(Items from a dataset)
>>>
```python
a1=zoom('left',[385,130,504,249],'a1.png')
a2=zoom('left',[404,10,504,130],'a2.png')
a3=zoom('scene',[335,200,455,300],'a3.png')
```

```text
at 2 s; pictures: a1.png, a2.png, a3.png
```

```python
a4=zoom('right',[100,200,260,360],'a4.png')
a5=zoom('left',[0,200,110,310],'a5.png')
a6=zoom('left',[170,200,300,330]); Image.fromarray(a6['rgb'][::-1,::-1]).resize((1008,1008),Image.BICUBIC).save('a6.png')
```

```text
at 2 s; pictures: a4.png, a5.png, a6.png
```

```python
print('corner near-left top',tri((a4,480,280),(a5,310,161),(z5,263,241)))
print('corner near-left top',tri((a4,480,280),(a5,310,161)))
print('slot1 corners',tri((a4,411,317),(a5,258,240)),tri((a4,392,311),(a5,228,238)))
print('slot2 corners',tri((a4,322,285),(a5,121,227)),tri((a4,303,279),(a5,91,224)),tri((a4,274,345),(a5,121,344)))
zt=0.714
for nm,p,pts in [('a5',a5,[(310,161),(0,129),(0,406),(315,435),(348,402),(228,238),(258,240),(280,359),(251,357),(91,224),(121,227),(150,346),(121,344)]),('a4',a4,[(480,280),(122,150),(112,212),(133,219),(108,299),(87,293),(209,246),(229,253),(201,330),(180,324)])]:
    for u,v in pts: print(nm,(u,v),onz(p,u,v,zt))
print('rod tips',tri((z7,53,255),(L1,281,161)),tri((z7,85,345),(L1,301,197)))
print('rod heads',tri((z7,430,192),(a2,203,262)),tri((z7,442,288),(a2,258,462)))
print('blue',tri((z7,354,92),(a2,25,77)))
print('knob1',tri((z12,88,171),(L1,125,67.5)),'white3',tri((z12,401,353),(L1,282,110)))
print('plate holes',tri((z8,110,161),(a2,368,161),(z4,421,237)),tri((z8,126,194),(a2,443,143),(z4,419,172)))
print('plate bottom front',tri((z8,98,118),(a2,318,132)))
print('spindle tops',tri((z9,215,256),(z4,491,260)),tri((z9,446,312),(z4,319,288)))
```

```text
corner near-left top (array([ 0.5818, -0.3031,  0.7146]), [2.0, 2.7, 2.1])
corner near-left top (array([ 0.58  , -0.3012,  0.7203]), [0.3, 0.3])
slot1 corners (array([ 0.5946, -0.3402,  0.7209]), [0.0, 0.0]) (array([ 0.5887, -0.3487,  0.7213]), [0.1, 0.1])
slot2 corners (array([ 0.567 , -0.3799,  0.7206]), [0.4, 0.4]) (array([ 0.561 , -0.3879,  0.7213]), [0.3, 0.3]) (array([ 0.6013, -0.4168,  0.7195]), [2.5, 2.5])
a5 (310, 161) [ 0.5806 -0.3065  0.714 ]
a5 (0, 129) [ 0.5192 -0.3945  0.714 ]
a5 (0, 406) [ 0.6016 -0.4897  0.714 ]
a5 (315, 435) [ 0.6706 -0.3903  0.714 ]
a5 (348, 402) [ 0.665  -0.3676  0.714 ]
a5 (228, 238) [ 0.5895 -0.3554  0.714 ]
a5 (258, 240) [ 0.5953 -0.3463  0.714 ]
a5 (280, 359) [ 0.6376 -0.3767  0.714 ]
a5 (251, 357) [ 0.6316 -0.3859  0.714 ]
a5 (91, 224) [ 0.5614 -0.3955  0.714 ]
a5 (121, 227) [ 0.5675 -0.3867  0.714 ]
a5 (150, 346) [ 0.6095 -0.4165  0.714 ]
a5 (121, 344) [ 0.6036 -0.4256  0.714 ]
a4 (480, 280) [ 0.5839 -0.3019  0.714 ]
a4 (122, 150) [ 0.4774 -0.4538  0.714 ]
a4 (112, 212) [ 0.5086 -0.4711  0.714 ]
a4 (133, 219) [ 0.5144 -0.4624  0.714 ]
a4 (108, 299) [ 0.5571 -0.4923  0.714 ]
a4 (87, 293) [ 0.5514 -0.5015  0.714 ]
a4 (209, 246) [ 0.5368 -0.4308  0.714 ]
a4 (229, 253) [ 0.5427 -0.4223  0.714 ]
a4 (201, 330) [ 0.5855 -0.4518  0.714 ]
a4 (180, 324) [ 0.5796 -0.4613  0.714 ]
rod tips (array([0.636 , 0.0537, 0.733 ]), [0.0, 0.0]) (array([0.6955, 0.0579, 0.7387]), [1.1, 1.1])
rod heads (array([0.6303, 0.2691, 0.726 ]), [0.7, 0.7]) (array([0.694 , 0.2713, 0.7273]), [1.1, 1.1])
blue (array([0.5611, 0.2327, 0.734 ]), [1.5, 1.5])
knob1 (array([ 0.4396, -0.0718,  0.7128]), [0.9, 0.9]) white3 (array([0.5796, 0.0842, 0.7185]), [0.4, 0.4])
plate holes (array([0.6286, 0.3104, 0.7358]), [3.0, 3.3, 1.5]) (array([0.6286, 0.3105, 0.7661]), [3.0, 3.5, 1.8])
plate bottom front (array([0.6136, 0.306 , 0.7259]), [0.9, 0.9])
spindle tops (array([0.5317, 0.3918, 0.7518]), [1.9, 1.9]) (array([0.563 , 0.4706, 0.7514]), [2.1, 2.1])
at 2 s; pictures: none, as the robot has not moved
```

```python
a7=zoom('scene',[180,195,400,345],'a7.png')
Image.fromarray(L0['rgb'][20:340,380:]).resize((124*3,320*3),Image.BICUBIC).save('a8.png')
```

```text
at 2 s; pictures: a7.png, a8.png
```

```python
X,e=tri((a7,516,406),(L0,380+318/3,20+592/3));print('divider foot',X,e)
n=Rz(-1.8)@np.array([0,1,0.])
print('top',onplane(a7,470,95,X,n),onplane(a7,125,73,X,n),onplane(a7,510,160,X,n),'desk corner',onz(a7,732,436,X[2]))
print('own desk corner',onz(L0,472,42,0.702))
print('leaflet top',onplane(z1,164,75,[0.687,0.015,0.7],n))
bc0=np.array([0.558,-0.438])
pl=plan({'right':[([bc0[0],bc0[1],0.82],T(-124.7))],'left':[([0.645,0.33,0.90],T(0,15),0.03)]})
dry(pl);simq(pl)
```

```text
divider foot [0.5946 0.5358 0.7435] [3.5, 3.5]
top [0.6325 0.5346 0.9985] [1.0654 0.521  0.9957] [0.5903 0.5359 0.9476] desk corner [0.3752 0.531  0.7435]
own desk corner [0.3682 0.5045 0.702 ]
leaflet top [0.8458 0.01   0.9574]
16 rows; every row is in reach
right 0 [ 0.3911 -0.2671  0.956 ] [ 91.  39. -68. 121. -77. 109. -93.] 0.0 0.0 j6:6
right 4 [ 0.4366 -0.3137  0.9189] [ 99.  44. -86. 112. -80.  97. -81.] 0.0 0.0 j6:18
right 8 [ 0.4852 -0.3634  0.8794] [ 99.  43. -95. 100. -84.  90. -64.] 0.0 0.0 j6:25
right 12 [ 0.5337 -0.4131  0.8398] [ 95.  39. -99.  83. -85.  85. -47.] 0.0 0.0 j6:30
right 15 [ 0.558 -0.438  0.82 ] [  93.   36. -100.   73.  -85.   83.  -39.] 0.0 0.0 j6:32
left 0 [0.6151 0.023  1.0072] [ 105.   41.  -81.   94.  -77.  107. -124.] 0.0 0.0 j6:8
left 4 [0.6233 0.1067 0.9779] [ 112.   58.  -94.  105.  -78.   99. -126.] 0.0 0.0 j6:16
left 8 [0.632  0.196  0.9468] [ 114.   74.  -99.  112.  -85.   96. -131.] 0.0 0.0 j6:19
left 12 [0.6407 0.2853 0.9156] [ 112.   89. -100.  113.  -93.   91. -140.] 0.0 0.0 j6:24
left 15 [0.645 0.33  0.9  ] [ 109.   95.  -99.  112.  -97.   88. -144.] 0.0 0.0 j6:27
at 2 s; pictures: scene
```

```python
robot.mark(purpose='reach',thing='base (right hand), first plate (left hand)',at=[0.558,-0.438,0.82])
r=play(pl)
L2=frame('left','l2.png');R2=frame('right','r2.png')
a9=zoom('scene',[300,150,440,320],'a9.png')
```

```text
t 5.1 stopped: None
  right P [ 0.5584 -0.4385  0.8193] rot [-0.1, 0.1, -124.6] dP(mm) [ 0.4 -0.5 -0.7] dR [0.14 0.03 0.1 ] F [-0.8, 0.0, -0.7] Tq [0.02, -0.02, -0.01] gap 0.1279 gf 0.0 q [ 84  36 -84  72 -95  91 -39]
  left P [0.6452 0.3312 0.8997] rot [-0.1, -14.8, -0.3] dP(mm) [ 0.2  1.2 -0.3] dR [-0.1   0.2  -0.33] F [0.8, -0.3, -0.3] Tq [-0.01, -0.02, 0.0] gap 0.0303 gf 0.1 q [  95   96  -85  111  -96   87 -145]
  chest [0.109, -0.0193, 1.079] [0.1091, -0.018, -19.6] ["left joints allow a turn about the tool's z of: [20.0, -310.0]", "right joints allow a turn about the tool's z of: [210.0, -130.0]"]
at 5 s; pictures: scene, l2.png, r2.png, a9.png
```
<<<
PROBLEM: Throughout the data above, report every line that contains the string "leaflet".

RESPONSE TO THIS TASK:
print('leaflet top',onplane(z1,164,75,[0.687,0.015,0.7],n))
leaflet top [0.8458 0.01   0.9574]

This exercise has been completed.